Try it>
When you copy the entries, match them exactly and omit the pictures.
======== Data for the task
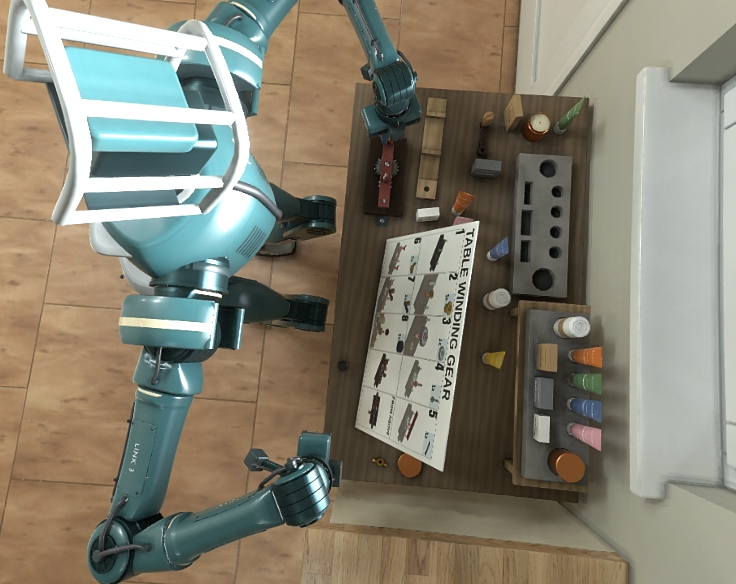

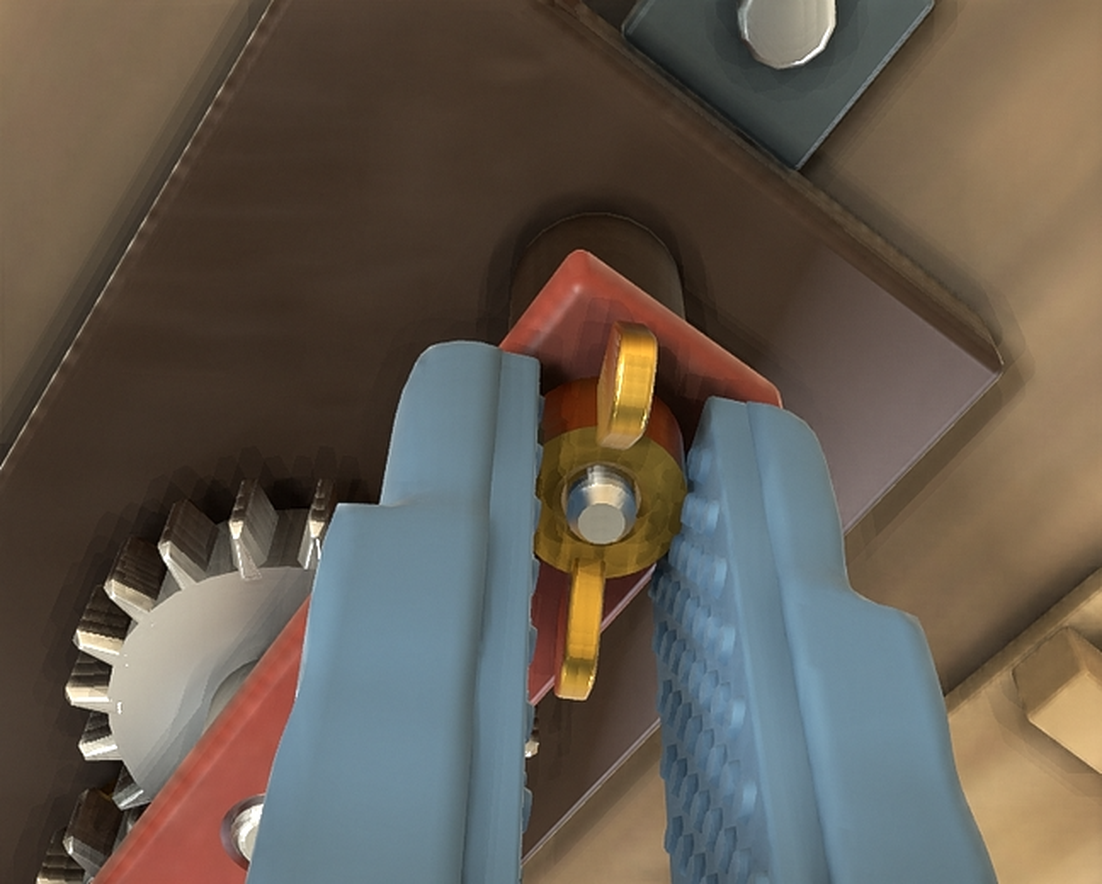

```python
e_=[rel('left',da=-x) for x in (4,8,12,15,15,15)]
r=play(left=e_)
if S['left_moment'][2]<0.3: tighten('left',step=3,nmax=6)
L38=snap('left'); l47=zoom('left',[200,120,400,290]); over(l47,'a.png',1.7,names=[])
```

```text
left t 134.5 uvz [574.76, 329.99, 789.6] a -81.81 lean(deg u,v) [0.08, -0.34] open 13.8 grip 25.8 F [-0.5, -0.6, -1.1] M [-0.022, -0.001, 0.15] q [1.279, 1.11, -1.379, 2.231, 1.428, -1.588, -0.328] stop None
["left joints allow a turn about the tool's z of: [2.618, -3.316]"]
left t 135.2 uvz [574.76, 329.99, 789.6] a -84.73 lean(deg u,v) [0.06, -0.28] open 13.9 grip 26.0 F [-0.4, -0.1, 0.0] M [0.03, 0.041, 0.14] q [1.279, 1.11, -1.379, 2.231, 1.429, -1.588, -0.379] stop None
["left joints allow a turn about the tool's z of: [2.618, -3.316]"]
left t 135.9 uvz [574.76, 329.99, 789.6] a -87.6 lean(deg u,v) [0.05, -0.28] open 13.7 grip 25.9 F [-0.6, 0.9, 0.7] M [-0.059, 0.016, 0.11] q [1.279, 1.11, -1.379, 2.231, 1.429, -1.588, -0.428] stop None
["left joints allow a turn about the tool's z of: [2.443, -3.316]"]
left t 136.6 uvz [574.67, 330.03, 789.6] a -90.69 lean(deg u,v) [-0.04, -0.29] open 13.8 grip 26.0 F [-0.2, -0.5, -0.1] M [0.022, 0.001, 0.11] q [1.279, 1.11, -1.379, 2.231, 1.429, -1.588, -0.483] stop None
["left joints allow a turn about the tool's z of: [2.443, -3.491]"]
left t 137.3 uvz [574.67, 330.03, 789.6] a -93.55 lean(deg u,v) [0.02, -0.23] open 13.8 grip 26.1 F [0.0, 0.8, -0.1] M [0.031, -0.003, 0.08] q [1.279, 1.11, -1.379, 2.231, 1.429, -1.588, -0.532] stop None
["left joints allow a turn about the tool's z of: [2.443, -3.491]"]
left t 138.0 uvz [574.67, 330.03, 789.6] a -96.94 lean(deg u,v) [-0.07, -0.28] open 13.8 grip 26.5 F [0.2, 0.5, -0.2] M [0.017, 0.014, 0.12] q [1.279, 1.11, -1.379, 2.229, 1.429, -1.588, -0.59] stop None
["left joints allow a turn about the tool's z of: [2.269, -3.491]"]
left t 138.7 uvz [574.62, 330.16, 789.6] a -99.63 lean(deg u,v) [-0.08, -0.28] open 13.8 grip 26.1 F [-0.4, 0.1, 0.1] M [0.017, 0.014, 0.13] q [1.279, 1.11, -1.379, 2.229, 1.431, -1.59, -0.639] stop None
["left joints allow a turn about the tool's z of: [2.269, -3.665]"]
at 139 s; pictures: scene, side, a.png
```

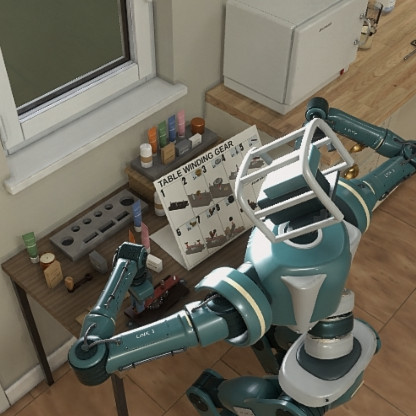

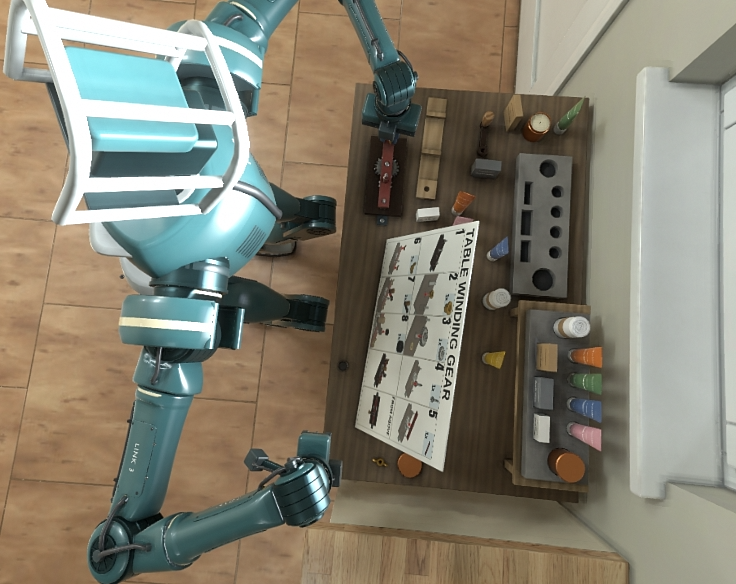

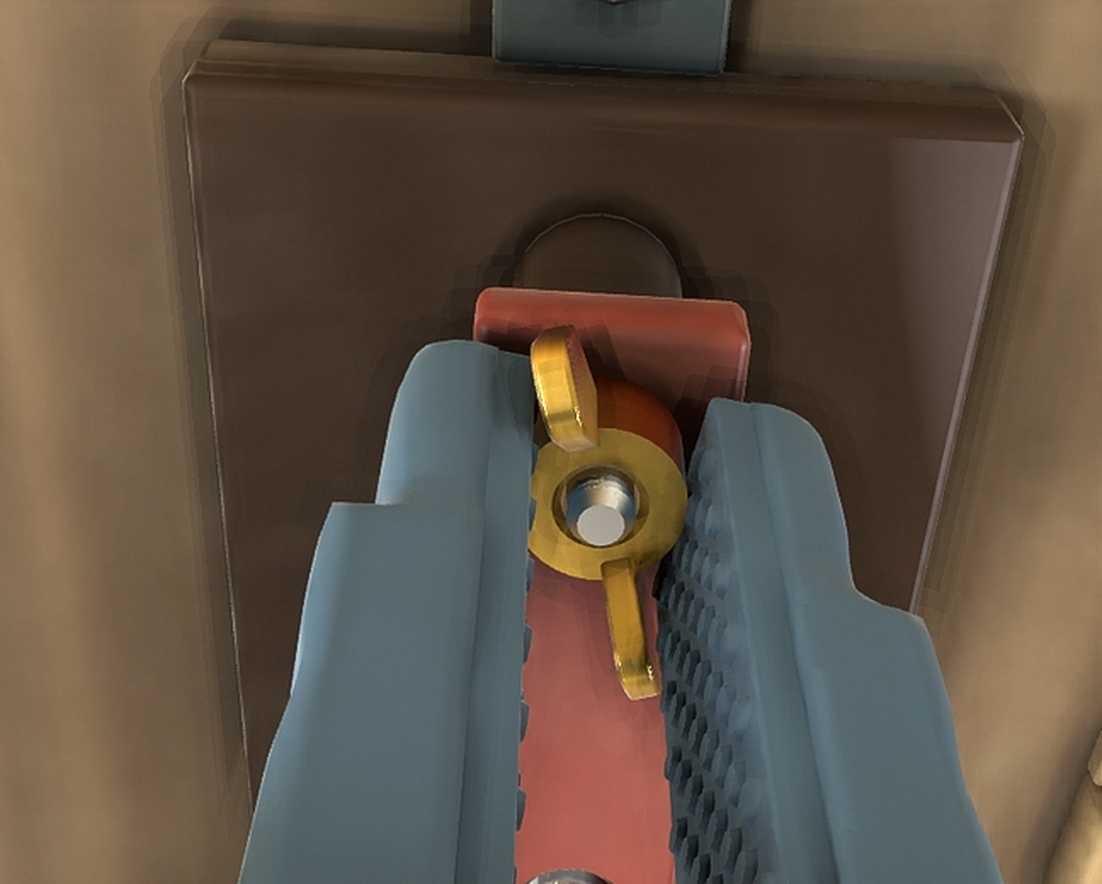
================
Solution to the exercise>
```python
e_=[rel('left',da=-x) for x in (4,8,12,15,15,15)]
r=play(left=e_)
if S['left_moment'][2]<0.3: tighten('left',step=3,nmax=6)
L38=snap('left'); l47=zoom('left',[200,120,400,290]); over(l47,'a.png',1.7,names=[])
```

```text
left t 134.5 uvz [574.76, 329.99, 789.6] a -81.81 lean(deg u,v) [0.08, -0.34] open 13.8 grip 25.8 F [-0.5, -0.6, -1.1] M [-0.022, -0.001, 0.15] q [1.279, 1.11, -1.379, 2.231, 1.428, -1.588, -0.328] stop None
["left joints allow a turn about the tool's z of: [2.618, -3.316]"]
left t 135.2 uvz [574.76, 329.99, 789.6] a -84.73 lean(deg u,v) [0.06, -0.28] open 13.9 grip 26.0 F [-0.4, -0.1, 0.0] M [0.03, 0.041, 0.14] q [1.279, 1.11, -1.379, 2.231, 1.429, -1.588, -0.379] stop None
["left joints allow a turn about the tool's z of: [2.618, -3.316]"]
left t 135.9 uvz [574.76, 329.99, 789.6] a -87.6 lean(deg u,v) [0.05, -0.28] open 13.7 grip 25.9 F [-0.6, 0.9, 0.7] M [-0.059, 0.016, 0.11] q [1.279, 1.11, -1.379, 2.231, 1.429, -1.588, -0.428] stop None
["left joints allow a turn about the tool's z of: [2.443, -3.316]"]
left t 136.6 uvz [574.67, 330.03, 789.6] a -90.69 lean(deg u,v) [-0.04, -0.29] open 13.8 grip 26.0 F [-0.2, -0.5, -0.1] M [0.022, 0.001, 0.11] q [1.279, 1.11, -1.379, 2.231, 1.429, -1.588, -0.483] stop None
["left joints allow a turn about the tool's z of: [2.443, -3.491]"]
left t 137.3 uvz [574.67, 330.03, 789.6] a -93.55 lean(deg u,v) [0.02, -0.23] open 13.8 grip 26.1 F [0.0, 0.8, -0.1] M [0.031, -0.003, 0.08] q [1.279, 1.11, -1.379, 2.231, 1.429, -1.588, -0.532] stop None
["left joints allow a turn about the tool's z of: [2.443, -3.491]"]
left t 138.0 uvz [574.67, 330.03, 789.6] a -96.94 lean(deg u,v) [-0.07, -0.28] open 13.8 grip 26.5 F [0.2, 0.5, -0.2] M [0.017, 0.014, 0.12] q [1.279, 1.11, -1.379, 2.229, 1.429, -1.588, -0.59] stop None
["left joints allow a turn about the tool's z of: [2.269, -3.491]"]
left t 138.7 uvz [574.62, 330.16, 789.6] a -99.63 lean(deg u,v) [-0.08, -0.28] open 13.8 grip 26.1 F [-0.4, 0.1, 0.1] M [0.017, 0.014, 0.13] q [1.279, 1.11, -1.379, 2.229, 1.431, -1.59, -0.639] stop None
["left joints allow a turn about the tool's z of: [2.269, -3.665]"]
at 139 s; pictures: scene, side, a.png
```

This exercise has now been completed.